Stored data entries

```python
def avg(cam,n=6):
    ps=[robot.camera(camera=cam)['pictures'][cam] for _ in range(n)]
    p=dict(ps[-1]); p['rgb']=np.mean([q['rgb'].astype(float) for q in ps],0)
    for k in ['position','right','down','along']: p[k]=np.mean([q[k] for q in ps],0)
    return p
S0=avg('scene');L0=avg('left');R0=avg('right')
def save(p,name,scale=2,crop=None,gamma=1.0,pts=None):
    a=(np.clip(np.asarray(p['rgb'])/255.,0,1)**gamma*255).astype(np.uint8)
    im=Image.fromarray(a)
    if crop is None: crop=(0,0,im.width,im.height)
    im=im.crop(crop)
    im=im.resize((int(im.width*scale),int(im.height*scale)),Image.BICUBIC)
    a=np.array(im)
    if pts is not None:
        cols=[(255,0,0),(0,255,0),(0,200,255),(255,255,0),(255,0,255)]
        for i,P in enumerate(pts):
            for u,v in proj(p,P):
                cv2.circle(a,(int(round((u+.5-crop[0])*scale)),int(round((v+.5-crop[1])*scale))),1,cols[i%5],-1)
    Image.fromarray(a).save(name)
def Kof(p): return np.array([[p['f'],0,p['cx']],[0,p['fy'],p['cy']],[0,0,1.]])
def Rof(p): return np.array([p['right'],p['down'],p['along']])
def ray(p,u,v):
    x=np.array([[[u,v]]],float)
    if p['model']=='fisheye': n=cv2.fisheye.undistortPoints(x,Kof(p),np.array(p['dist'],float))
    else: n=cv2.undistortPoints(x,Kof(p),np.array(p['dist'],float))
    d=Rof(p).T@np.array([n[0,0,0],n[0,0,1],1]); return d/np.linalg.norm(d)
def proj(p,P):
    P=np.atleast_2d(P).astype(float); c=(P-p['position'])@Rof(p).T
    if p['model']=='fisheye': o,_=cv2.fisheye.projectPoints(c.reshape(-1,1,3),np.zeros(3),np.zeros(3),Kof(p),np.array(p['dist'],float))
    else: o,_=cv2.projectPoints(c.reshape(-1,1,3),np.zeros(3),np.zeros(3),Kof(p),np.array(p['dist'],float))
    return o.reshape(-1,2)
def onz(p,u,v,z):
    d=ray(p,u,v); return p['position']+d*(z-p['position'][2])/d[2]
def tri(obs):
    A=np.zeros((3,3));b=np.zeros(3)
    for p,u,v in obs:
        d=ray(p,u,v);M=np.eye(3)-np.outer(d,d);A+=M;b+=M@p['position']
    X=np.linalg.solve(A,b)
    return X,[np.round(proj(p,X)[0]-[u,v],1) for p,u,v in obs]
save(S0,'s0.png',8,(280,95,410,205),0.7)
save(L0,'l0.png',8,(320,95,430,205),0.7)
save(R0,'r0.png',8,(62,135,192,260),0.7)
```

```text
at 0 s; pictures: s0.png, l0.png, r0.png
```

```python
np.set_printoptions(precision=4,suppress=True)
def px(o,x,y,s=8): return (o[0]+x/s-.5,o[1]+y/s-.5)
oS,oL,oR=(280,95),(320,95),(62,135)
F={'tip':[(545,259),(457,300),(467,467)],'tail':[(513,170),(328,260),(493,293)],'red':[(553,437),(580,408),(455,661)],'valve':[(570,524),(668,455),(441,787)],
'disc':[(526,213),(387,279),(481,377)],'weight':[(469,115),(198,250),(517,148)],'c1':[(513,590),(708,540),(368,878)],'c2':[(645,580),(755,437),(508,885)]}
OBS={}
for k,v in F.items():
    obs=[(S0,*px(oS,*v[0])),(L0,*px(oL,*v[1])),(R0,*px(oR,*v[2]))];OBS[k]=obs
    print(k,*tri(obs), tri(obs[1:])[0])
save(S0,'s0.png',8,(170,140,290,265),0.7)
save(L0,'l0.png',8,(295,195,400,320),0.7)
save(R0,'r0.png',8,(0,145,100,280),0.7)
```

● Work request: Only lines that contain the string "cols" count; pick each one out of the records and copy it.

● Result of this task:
        cols=[(255,0,0),(0,255,0),(0,200,255),(255,255,0),(255,0,255)]
                cv2.circle(a,(int(round((u+.5-crop[0])*scale)),int(round((v+.5-crop[1])*scale))),1,cols[i%5],-1)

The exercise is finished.